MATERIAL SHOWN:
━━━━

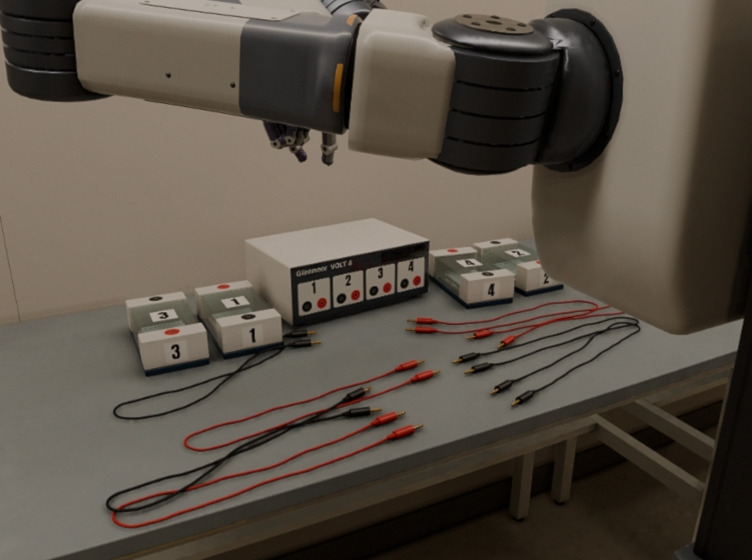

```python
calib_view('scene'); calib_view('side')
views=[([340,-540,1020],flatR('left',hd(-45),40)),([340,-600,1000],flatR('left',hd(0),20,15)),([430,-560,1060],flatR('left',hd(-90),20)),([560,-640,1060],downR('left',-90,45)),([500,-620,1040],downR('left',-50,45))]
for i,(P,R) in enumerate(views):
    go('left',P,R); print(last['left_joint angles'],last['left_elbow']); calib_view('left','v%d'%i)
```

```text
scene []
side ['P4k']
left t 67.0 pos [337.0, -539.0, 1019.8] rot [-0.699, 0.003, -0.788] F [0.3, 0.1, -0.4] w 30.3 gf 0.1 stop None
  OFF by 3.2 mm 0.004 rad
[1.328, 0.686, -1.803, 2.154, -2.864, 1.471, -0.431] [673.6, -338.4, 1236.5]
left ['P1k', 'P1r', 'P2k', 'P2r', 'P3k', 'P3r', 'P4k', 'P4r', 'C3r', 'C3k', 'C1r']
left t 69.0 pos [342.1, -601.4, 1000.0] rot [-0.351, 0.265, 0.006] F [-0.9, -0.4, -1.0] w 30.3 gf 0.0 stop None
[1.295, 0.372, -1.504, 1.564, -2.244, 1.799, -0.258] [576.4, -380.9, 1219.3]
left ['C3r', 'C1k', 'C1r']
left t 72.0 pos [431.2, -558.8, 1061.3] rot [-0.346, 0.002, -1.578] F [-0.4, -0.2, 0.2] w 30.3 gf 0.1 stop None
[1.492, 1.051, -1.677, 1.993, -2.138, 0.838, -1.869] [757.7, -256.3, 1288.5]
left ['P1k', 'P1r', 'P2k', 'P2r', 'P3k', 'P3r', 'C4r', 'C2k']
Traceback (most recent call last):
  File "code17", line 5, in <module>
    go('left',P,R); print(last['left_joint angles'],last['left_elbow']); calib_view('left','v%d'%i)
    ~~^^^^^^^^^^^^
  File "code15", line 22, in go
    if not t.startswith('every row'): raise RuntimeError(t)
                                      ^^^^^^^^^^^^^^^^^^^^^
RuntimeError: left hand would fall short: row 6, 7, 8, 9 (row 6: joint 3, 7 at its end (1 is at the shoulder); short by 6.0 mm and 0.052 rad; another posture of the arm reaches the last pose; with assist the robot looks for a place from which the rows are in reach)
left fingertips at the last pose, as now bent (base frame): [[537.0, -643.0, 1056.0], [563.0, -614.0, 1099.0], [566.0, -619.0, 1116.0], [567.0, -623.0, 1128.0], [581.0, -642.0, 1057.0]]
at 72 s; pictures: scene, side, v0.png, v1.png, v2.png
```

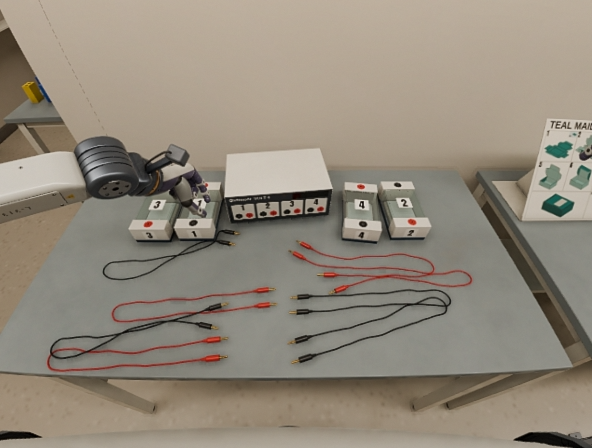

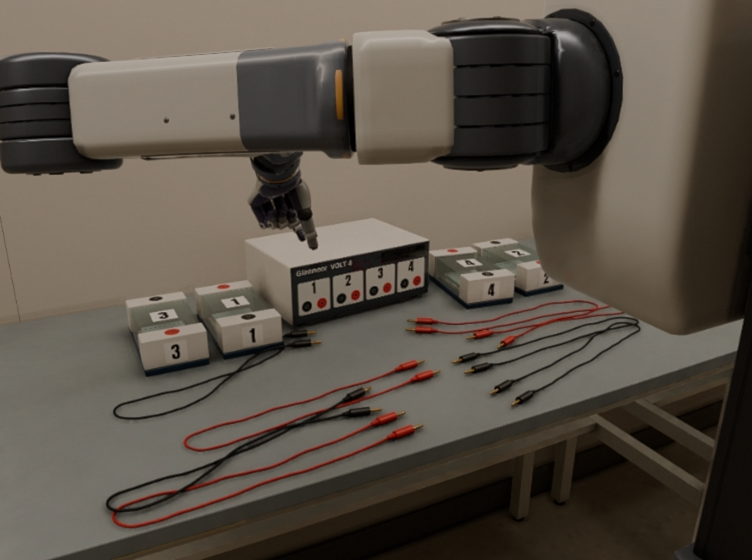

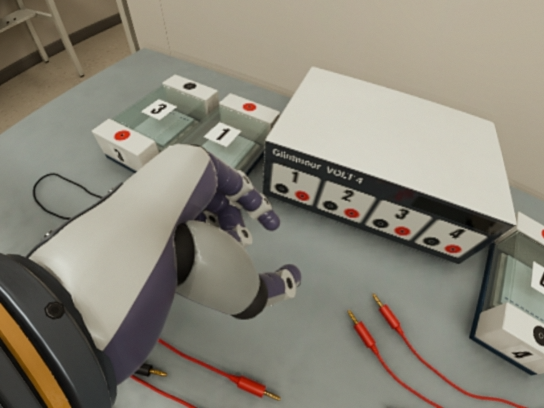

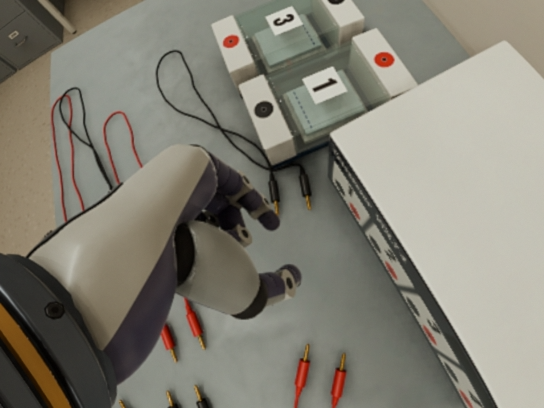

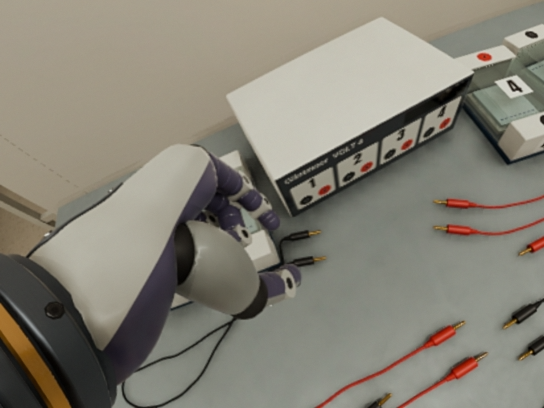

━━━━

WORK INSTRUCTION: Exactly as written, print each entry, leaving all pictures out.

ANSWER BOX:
```python
calib_view('scene'); calib_view('side')
views=[([340,-540,1020],flatR('left',hd(-45),40)),([340,-600,1000],flatR('left',hd(0),20,15)),([430,-560,1060],flatR('left',hd(-90),20)),([560,-640,1060],downR('left',-90,45)),([500,-620,1040],downR('left',-50,45))]
for i,(P,R) in enumerate(views):
    go('left',P,R); print(last['left_joint angles'],last['left_elbow']); calib_view('left','v%d'%i)
```

```text
scene []
side ['P4k']
left t 67.0 pos [337.0, -539.0, 1019.8] rot [-0.699, 0.003, -0.788] F [0.3, 0.1, -0.4] w 30.3 gf 0.1 stop None
  OFF by 3.2 mm 0.004 rad
[1.328, 0.686, -1.803, 2.154, -2.864, 1.471, -0.431] [673.6, -338.4, 1236.5]
left ['P1k', 'P1r', 'P2k', 'P2r', 'P3k', 'P3r', 'P4k', 'P4r', 'C3r', 'C3k', 'C1r']
left t 69.0 pos [342.1, -601.4, 1000.0] rot [-0.351, 0.265, 0.006] F [-0.9, -0.4, -1.0] w 30.3 gf 0.0 stop None
[1.295, 0.372, -1.504, 1.564, -2.244, 1.799, -0.258] [576.4, -380.9, 1219.3]
left ['C3r', 'C1k', 'C1r']
left t 72.0 pos [431.2, -558.8, 1061.3] rot [-0.346, 0.002, -1.578] F [-0.4, -0.2, 0.2] w 30.3 gf 0.1 stop None
[1.492, 1.051, -1.677, 1.993, -2.138, 0.838, -1.869] [757.7, -256.3, 1288.5]
left ['P1k', 'P1r', 'P2k', 'P2r', 'P3k', 'P3r', 'C4r', 'C2k']
Traceback (most recent call last):
  File "code17", line 5, in <module>
    go('left',P,R); print(last['left_joint angles'],last['left_elbow']); calib_view('left','v%d'%i)
    ~~^^^^^^^^^^^^
  File "code15", line 22, in go
    if not t.startswith('every row'): raise RuntimeError(t)
                                      ^^^^^^^^^^^^^^^^^^^^^
RuntimeError: left hand would fall short: row 6, 7, 8, 9 (row 6: joint 3, 7 at its end (1 is at the shoulder); short by 6.0 mm and 0.052 rad; another posture of the arm reaches the last pose; with assist the robot looks for a place from which the rows are in reach)
left fingertips at the last pose, as now bent (base frame): [[537.0, -643.0, 1056.0], [563.0, -614.0, 1099.0], [566.0, -619.0, 1116.0], [567.0, -623.0, 1128.0], [581.0, -642.0, 1057.0]]
at 72 s; pictures: scene, side, v0.png, v1.png, v2.png
```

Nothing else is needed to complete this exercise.